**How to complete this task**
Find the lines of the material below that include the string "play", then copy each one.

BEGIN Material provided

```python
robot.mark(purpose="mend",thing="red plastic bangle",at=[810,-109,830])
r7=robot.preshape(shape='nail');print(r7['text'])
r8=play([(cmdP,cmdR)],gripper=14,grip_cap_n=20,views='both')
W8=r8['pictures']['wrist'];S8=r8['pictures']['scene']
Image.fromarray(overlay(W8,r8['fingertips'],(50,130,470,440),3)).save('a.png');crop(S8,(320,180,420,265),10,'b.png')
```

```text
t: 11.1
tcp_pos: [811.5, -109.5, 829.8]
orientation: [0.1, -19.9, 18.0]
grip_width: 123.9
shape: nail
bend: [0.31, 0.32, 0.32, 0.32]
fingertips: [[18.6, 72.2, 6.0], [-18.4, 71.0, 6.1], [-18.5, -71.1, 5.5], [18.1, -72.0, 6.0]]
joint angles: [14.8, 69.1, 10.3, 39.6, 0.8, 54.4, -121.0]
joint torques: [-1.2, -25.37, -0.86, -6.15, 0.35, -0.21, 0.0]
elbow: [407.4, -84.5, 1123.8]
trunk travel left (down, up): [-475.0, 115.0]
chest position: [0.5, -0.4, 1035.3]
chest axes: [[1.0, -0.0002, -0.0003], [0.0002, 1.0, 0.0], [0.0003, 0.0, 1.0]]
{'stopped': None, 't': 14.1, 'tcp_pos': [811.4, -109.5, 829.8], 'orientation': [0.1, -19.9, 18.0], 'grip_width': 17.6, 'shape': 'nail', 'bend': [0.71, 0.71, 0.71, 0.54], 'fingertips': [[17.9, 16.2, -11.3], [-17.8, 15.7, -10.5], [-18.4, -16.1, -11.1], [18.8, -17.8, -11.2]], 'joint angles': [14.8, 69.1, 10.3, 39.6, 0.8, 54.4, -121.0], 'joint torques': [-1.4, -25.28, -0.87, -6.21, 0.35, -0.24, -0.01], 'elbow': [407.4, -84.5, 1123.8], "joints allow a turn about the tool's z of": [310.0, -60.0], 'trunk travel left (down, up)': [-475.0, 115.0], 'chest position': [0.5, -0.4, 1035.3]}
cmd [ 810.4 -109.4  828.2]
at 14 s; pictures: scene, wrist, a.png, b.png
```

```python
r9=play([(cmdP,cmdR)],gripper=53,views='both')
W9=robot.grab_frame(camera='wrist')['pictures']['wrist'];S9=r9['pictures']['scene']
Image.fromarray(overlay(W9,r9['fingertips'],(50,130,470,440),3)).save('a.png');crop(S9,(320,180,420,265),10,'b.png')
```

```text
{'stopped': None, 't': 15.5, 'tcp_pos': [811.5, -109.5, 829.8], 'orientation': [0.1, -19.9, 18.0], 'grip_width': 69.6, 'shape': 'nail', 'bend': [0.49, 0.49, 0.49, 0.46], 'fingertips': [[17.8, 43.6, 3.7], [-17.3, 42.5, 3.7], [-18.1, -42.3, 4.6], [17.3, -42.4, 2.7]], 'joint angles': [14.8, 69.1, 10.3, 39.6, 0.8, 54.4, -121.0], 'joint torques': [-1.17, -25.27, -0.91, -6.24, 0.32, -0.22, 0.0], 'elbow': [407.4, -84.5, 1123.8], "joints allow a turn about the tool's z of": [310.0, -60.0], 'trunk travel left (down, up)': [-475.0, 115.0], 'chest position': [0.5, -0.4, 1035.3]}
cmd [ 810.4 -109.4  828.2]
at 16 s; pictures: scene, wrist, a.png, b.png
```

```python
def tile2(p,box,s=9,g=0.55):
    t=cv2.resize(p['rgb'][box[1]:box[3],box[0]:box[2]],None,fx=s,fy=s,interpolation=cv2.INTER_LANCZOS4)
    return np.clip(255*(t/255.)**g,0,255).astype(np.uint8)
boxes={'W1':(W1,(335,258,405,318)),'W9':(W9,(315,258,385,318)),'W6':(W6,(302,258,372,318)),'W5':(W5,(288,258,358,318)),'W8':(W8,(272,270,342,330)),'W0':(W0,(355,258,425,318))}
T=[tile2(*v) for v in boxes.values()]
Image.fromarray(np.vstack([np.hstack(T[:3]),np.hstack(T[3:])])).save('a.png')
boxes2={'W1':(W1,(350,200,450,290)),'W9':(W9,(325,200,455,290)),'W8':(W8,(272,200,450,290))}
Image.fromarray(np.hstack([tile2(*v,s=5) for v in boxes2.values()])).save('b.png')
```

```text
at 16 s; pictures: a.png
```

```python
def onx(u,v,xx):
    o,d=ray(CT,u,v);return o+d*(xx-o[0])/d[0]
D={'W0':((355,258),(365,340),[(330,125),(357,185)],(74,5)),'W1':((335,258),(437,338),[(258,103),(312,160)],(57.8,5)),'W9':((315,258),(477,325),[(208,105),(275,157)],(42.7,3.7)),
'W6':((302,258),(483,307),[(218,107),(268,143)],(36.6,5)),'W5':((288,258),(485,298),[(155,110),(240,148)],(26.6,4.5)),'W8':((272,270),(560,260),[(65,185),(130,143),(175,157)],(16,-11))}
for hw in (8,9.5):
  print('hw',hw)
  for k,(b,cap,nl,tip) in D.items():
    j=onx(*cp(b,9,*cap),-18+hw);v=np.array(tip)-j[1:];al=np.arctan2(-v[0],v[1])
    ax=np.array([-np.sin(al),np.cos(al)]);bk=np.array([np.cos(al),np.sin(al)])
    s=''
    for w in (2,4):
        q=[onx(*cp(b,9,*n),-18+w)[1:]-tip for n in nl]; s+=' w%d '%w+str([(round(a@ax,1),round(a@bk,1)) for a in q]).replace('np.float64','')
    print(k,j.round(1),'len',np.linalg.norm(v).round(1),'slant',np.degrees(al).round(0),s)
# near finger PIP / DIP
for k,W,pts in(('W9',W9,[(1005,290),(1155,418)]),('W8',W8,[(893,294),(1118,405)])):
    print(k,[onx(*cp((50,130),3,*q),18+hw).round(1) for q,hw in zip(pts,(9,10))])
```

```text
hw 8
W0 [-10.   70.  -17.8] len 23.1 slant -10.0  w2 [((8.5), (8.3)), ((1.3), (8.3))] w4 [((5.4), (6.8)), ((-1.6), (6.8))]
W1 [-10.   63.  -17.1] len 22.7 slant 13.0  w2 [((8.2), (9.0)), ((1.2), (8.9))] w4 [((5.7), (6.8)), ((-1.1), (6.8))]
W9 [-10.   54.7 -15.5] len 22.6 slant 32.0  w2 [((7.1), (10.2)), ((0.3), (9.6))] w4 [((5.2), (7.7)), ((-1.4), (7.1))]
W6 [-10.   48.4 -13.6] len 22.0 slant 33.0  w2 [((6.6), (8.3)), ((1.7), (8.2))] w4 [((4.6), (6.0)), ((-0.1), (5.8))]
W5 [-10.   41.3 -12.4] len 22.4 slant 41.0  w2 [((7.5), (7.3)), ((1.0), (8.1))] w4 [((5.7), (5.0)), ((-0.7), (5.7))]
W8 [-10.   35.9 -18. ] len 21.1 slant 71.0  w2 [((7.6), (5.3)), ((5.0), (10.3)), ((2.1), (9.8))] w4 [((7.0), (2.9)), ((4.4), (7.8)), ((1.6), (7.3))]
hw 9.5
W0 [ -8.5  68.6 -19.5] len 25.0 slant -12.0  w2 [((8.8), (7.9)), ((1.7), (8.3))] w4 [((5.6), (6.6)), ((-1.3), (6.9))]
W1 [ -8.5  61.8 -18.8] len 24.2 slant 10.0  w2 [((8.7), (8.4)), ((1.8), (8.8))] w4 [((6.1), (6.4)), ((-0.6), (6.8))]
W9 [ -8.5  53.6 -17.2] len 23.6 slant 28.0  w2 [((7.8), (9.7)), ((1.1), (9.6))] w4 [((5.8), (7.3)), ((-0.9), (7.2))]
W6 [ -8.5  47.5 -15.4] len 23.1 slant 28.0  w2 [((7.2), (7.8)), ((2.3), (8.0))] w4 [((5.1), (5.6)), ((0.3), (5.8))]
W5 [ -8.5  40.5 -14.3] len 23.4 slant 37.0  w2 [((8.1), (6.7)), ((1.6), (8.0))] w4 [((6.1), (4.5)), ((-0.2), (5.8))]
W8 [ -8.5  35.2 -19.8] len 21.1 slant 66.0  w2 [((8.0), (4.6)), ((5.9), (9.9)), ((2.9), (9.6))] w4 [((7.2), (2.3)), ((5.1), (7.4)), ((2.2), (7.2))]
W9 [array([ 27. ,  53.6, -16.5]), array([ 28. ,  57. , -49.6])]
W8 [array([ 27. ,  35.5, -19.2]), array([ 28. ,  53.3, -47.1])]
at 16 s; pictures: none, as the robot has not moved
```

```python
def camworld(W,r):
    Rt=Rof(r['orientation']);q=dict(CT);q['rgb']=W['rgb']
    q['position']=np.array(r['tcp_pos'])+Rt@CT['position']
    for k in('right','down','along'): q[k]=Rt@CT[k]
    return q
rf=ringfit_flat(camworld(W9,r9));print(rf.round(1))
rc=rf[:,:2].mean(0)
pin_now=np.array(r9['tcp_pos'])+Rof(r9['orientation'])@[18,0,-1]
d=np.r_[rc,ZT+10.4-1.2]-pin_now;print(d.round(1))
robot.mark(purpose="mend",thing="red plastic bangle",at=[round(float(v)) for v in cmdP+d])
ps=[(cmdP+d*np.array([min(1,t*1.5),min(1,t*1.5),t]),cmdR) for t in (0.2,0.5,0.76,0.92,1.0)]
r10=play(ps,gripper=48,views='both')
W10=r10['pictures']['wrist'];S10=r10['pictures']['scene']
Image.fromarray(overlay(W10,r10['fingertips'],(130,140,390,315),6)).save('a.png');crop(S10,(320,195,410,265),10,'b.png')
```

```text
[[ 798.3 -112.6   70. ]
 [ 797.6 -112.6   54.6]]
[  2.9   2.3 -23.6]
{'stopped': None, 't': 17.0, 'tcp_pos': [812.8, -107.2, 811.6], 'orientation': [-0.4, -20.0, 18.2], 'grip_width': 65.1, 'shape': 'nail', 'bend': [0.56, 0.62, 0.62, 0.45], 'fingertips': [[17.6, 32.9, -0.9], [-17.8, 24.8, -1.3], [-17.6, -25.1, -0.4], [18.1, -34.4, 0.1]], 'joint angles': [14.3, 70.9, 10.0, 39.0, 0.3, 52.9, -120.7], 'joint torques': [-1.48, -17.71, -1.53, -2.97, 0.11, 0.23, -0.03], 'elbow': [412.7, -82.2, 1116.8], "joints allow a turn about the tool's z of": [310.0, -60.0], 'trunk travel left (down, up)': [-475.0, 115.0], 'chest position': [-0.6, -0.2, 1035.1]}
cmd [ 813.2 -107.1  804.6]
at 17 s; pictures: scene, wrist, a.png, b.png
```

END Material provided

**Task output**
r8=play([(cmdP,cmdR)],gripper=14,grip_cap_n=20,views='both')
r9=play([(cmdP,cmdR)],gripper=53,views='both')
r10=play(ps,gripper=48,views='both')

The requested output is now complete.